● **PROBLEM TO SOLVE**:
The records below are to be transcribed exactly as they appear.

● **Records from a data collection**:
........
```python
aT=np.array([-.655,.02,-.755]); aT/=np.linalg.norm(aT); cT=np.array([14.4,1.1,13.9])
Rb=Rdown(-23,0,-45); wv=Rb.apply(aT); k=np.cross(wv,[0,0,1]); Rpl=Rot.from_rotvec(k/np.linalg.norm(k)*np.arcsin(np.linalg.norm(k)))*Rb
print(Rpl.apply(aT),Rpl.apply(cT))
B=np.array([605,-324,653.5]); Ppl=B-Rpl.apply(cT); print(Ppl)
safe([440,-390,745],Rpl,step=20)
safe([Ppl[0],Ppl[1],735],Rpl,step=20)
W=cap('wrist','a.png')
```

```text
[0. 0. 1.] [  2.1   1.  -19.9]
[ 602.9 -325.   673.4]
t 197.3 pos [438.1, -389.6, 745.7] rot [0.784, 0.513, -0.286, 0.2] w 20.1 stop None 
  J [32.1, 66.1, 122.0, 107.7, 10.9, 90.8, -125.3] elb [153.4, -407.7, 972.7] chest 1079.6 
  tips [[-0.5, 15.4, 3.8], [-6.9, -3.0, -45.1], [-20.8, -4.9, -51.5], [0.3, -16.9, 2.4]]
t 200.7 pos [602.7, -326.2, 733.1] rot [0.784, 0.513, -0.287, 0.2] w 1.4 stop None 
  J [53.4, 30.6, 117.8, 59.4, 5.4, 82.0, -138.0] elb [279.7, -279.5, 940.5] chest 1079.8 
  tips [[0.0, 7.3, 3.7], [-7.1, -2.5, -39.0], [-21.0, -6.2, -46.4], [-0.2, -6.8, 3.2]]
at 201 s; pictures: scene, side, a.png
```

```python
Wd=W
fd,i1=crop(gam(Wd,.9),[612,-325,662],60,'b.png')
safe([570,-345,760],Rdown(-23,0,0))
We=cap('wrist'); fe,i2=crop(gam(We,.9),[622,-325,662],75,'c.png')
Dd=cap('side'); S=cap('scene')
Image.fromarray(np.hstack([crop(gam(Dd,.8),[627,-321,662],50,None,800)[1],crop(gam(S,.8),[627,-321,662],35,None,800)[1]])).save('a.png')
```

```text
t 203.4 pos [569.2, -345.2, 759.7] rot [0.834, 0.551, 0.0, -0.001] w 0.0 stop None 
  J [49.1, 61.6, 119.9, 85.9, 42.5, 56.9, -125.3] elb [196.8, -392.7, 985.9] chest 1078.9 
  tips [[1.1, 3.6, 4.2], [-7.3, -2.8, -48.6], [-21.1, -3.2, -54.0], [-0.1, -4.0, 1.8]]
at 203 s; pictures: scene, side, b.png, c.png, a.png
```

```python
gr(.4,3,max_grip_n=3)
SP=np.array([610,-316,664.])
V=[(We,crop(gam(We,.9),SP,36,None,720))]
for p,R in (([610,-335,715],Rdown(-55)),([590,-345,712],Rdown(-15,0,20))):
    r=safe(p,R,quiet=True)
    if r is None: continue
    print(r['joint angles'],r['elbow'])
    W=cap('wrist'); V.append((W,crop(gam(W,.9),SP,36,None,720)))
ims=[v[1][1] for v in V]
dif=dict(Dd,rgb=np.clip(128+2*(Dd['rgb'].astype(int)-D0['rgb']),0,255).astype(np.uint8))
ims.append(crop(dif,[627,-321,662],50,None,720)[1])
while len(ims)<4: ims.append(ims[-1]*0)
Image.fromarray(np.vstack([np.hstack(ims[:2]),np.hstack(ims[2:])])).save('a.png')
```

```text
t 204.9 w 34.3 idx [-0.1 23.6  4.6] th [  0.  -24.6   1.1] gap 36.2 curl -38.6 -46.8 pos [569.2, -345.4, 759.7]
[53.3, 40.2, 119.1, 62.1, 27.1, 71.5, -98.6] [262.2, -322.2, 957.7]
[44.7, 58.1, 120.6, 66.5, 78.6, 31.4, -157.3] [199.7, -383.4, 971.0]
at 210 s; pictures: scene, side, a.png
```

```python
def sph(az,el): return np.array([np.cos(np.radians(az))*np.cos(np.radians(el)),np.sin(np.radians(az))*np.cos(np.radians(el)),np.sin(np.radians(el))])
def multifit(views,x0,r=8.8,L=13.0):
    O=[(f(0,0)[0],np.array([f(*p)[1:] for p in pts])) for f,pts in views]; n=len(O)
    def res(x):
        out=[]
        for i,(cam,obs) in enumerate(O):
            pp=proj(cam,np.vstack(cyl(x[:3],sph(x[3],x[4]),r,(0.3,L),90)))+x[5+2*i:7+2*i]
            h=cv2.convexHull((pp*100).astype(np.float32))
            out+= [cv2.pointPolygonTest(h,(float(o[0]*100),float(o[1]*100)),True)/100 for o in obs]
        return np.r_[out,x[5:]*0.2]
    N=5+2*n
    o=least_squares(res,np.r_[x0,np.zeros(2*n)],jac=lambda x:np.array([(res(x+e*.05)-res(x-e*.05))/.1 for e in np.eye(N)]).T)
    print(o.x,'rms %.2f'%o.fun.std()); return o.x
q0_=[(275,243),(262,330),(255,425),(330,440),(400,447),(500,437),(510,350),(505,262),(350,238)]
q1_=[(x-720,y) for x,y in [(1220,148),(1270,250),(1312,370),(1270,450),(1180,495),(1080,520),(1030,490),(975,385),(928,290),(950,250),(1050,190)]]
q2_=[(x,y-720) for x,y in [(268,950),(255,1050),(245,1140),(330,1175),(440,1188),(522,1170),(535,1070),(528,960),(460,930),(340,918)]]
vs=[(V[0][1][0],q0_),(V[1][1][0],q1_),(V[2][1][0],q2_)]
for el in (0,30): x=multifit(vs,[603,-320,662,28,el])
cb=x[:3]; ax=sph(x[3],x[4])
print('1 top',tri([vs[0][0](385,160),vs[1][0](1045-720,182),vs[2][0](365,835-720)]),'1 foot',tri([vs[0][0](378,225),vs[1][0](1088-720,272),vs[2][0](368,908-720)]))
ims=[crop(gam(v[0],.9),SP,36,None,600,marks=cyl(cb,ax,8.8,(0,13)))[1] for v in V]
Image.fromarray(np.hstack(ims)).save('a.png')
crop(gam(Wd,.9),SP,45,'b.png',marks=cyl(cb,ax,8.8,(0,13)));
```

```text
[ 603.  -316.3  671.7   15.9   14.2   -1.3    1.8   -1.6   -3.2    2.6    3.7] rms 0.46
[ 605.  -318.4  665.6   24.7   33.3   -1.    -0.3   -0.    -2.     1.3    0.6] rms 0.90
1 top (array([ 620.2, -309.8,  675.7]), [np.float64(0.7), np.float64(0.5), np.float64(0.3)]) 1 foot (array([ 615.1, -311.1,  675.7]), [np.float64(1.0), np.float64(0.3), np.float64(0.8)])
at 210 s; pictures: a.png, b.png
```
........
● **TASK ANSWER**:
```python
aT=np.array([-.655,.02,-.755]); aT/=np.linalg.norm(aT); cT=np.array([14.4,1.1,13.9])
Rb=Rdown(-23,0,-45); wv=Rb.apply(aT); k=np.cross(wv,[0,0,1]); Rpl=Rot.from_rotvec(k/np.linalg.norm(k)*np.arcsin(np.linalg.norm(k)))*Rb
print(Rpl.apply(aT),Rpl.apply(cT))
B=np.array([605,-324,653.5]); Ppl=B-Rpl.apply(cT); print(Ppl)
safe([440,-390,745],Rpl,step=20)
safe([Ppl[0],Ppl[1],735],Rpl,step=20)
W=cap('wrist','a.png')
```

```text
[0. 0. 1.] [  2.1   1.  -19.9]
[ 602.9 -325.   673.4]
t 197.3 pos [438.1, -389.6, 745.7] rot [0.784, 0.513, -0.286, 0.2] w 20.1 stop None 
  J [32.1, 66.1, 122.0, 107.7, 10.9, 90.8, -125.3] elb [153.4, -407.7, 972.7] chest 1079.6 
  tips [[-0.5, 15.4, 3.8], [-6.9, -3.0, -45.1], [-20.8, -4.9, -51.5], [0.3, -16.9, 2.4]]
t 200.7 pos [602.7, -326.2, 733.1] rot [0.784, 0.513, -0.287, 0.2] w 1.4 stop None 
  J [53.4, 30.6, 117.8, 59.4, 5.4, 82.0, -138.0] elb [279.7, -279.5, 940.5] chest 1079.8 
  tips [[0.0, 7.3, 3.7], [-7.1, -2.5, -39.0], [-21.0, -6.2, -46.4], [-0.2, -6.8, 3.2]]
at 201 s; pictures: scene, side, a.png
```

```python
Wd=W
fd,i1=crop(gam(Wd,.9),[612,-325,662],60,'b.png')
safe([570,-345,760],Rdown(-23,0,0))
We=cap('wrist'); fe,i2=crop(gam(We,.9),[622,-325,662],75,'c.png')
Dd=cap('side'); S=cap('scene')
Image.fromarray(np.hstack([crop(gam(Dd,.8),[627,-321,662],50,None,800)[1],crop(gam(S,.8),[627,-321,662],35,None,800)[1]])).save('a.png')
```

```text
t 203.4 pos [569.2, -345.2, 759.7] rot [0.834, 0.551, 0.0, -0.001] w 0.0 stop None 
  J [49.1, 61.6, 119.9, 85.9, 42.5, 56.9, -125.3] elb [196.8, -392.7, 985.9] chest 1078.9 
  tips [[1.1, 3.6, 4.2], [-7.3, -2.8, -48.6], [-21.1, -3.2, -54.0], [-0.1, -4.0, 1.8]]
at 203 s; pictures: scene, side, b.png, c.png, a.png
```

```python
gr(.4,3,max_grip_n=3)
SP=np.array([610,-316,664.])
V=[(We,crop(gam(We,.9),SP,36,None,720))]
for p,R in (([610,-335,715],Rdown(-55)),([590,-345,712],Rdown(-15,0,20))):
    r=safe(p,R,quiet=True)
    if r is None: continue
    print(r['joint angles'],r['elbow'])
    W=cap('wrist'); V.append((W,crop(gam(W,.9),SP,36,None,720)))
ims=[v[1][1] for v in V]
dif=dict(Dd,rgb=np.clip(128+2*(Dd['rgb'].astype(int)-D0['rgb']),0,255).astype(np.uint8))
ims.append(crop(dif,[627,-321,662],50,None,720)[1])
while len(ims)<4: ims.append(ims[-1]*0)
Image.fromarray(np.vstack([np.hstack(ims[:2]),np.hstack(ims[2:])])).save('a.png')
```

```text
t 204.9 w 34.3 idx [-0.1 23.6  4.6] th [  0.  -24.6   1.1] gap 36.2 curl -38.6 -46.8 pos [569.2, -345.4, 759.7]
[53.3, 40.2, 119.1, 62.1, 27.1, 71.5, -98.6] [262.2, -322.2, 957.7]
[44.7, 58.1, 120.6, 66.5, 78.6, 31.4, -157.3] [199.7, -383.4, 971.0]
at 210 s; pictures: scene, side, a.png
```

```python
def sph(az,el): return np.array([np.cos(np.radians(az))*np.cos(np.radians(el)),np.sin(np.radians(az))*np.cos(np.radians(el)),np.sin(np.radians(el))])
def multifit(views,x0,r=8.8,L=13.0):
    O=[(f(0,0)[0],np.array([f(*p)[1:] for p in pts])) for f,pts in views]; n=len(O)
    def res(x):
        out=[]
        for i,(cam,obs) in enumerate(O):
            pp=proj(cam,np.vstack(cyl(x[:3],sph(x[3],x[4]),r,(0.3,L),90)))+x[5+2*i:7+2*i]
            h=cv2.convexHull((pp*100).astype(np.float32))
            out+= [cv2.pointPolygonTest(h,(float(o[0]*100),float(o[1]*100)),True)/100 for o in obs]
        return np.r_[out,x[5:]*0.2]
    N=5+2*n
    o=least_squares(res,np.r_[x0,np.zeros(2*n)],jac=lambda x:np.array([(res(x+e*.05)-res(x-e*.05))/.1 for e in np.eye(N)]).T)
    print(o.x,'rms %.2f'%o.fun.std()); return o.x
q0_=[(275,243),(262,330),(255,425),(330,440),(400,447),(500,437),(510,350),(505,262),(350,238)]
q1_=[(x-720,y) for x,y in [(1220,148),(1270,250),(1312,370),(1270,450),(1180,495),(1080,520),(1030,490),(975,385),(928,290),(950,250),(1050,190)]]
q2_=[(x,y-720) for x,y in [(268,950),(255,1050),(245,1140),(330,1175),(440,1188),(522,1170),(535,1070),(528,960),(460,930),(340,918)]]
vs=[(V[0][1][0],q0_),(V[1][1][0],q1_),(V[2][1][0],q2_)]
for el in (0,30): x=multifit(vs,[603,-320,662,28,el])
cb=x[:3]; ax=sph(x[3],x[4])
print('1 top',tri([vs[0][0](385,160),vs[1][0](1045-720,182),vs[2][0](365,835-720)]),'1 foot',tri([vs[0][0](378,225),vs[1][0](1088-720,272),vs[2][0](368,908-720)]))
ims=[crop(gam(v[0],.9),SP,36,None,600,marks=cyl(cb,ax,8.8,(0,13)))[1] for v in V]
Image.fromarray(np.hstack(ims)).save('a.png')
crop(gam(Wd,.9),SP,45,'b.png',marks=cyl(cb,ax,8.8,(0,13)));
```

```text
[ 603.  -316.3  671.7   15.9   14.2   -1.3    1.8   -1.6   -3.2    2.6    3.7] rms 0.46
[ 605.  -318.4  665.6   24.7   33.3   -1.    -0.3   -0.    -2.     1.3    0.6] rms 0.90
1 top (array([ 620.2, -309.8,  675.7]), [np.float64(0.7), np.float64(0.5), np.float64(0.3)]) 1 foot (array([ 615.1, -311.1,  675.7]), [np.float64(1.0), np.float64(0.3), np.float64(0.8)])
at 210 s; pictures: a.png, b.png
```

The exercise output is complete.